Op één plaats is er vandaag licht en dat is bij het volk van God. Dat was ook zo in Egypte: ”Voor alle Israëlieten echter was het licht in hun woongebieden” (Ex 10:23b). Geestelijk gezien was Christus als het Paaslam dat licht. Tijdens de drie dagen duisternis hadden de Israëlieten een lam in huis (Ex 12:3). Dat herinnert aan Openbaring 21 waar van het nieuwe Jeruzalem staat: “Haar lamp is het Lam” (Op 21:23). Hoe goed is het als in de huizen van Gods kinderen Christus, het ware Paaslam (1Ko 5:7b), centraal staat.
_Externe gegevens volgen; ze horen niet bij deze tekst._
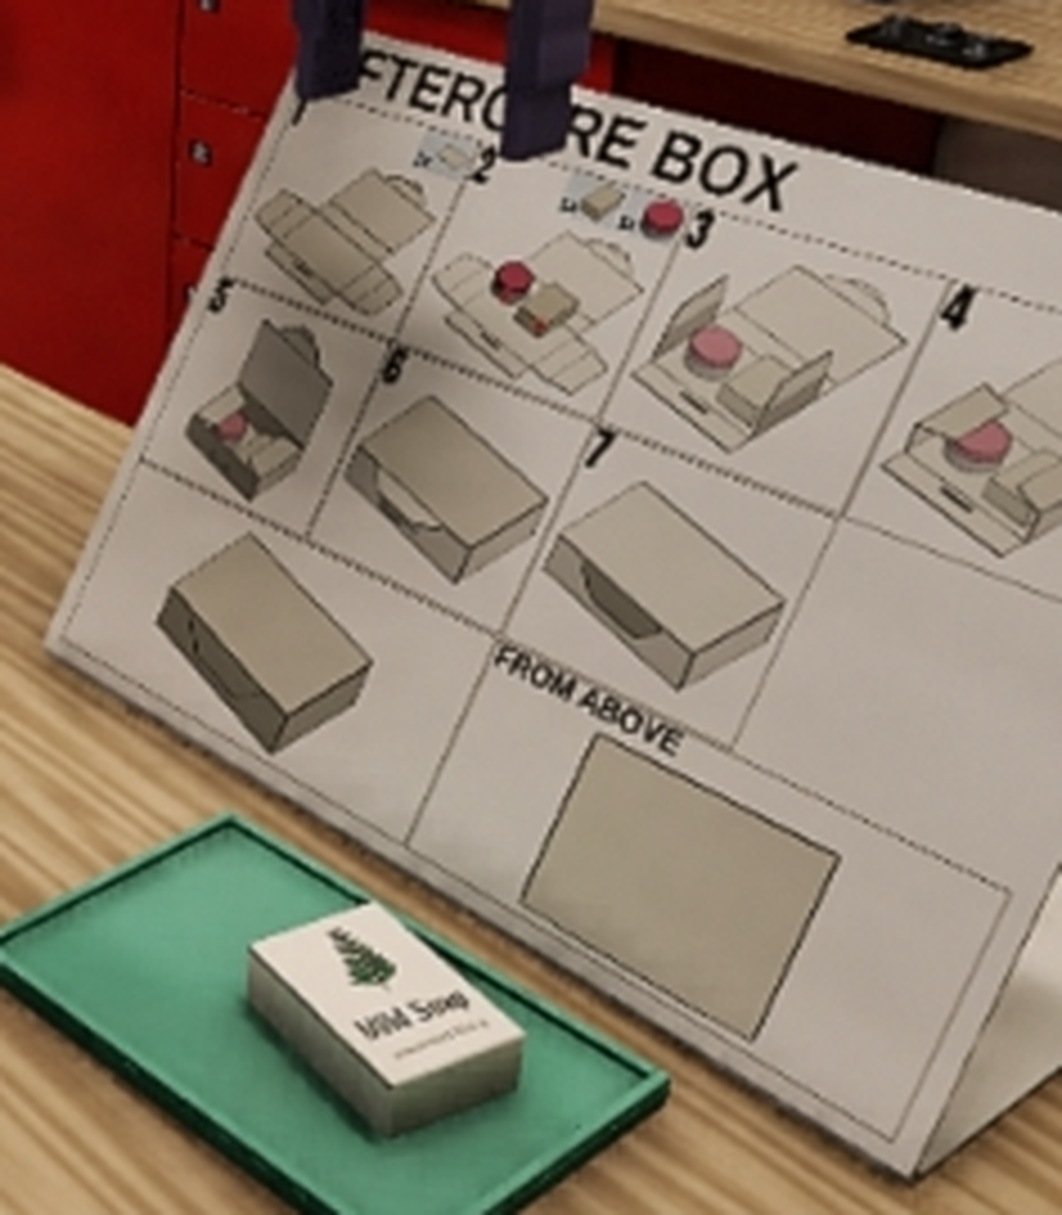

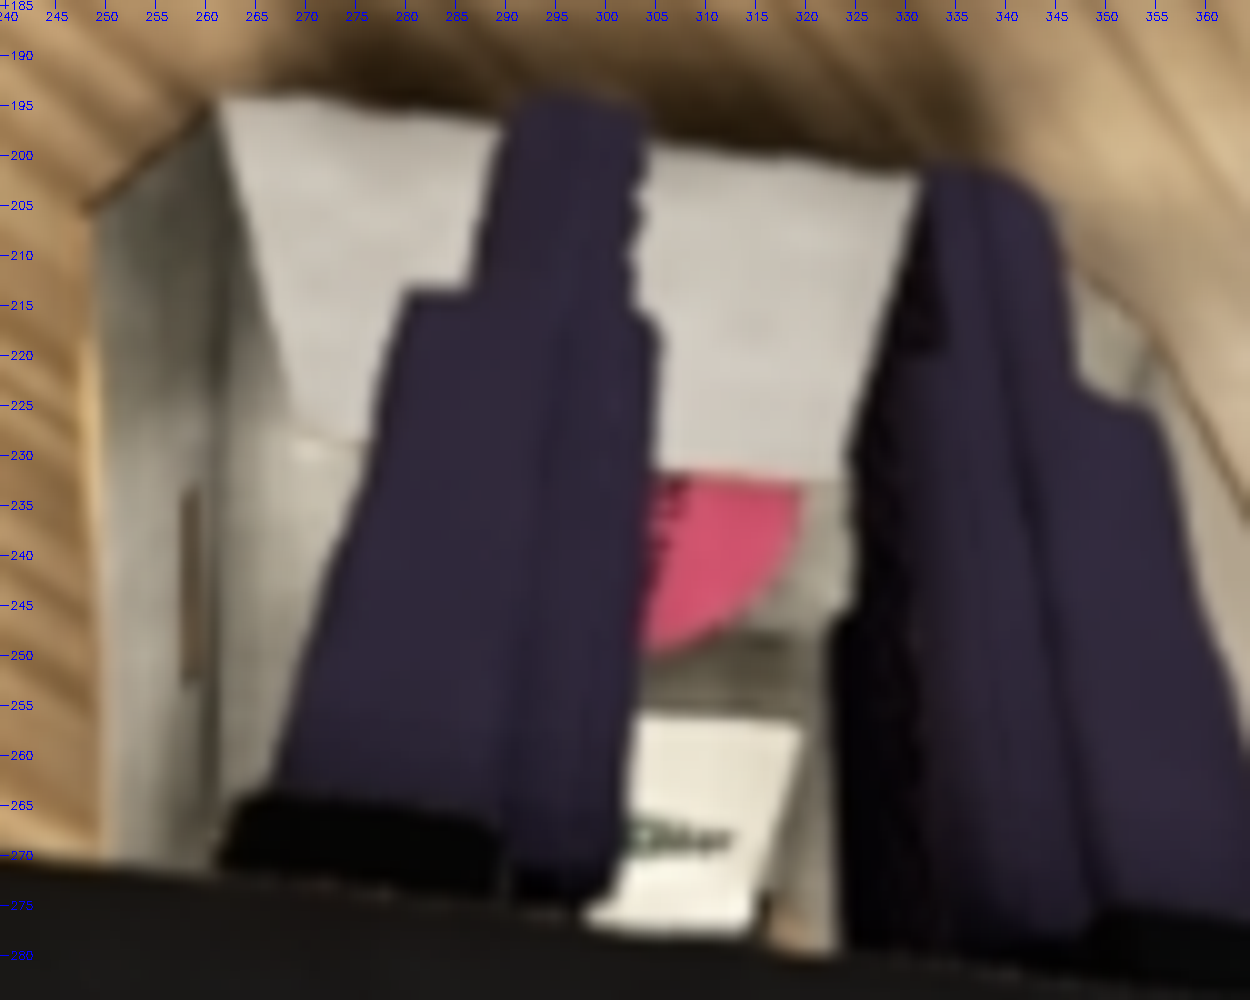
De Heer Jezus is “het licht van de wereld” (Jh 8:12a). Zo kwam Hij in de wereld. Waar normaal de duisternis verdwijnt als er licht komt, is door de komst van het Licht van de wereld bewezen hoe groot de duisternis is, want het licht is door de duisternis verworpen! Voor de enkeling geldt dat wie in Hem gelooft, niet in de duisternis blijft (Jh 12:46). Voor kinderen van God geldt ook dat zij kinderen van het licht zijn en daarom ertoe worden opgeroepen “als kinderen van het licht” te wandelen (Ef 5:8).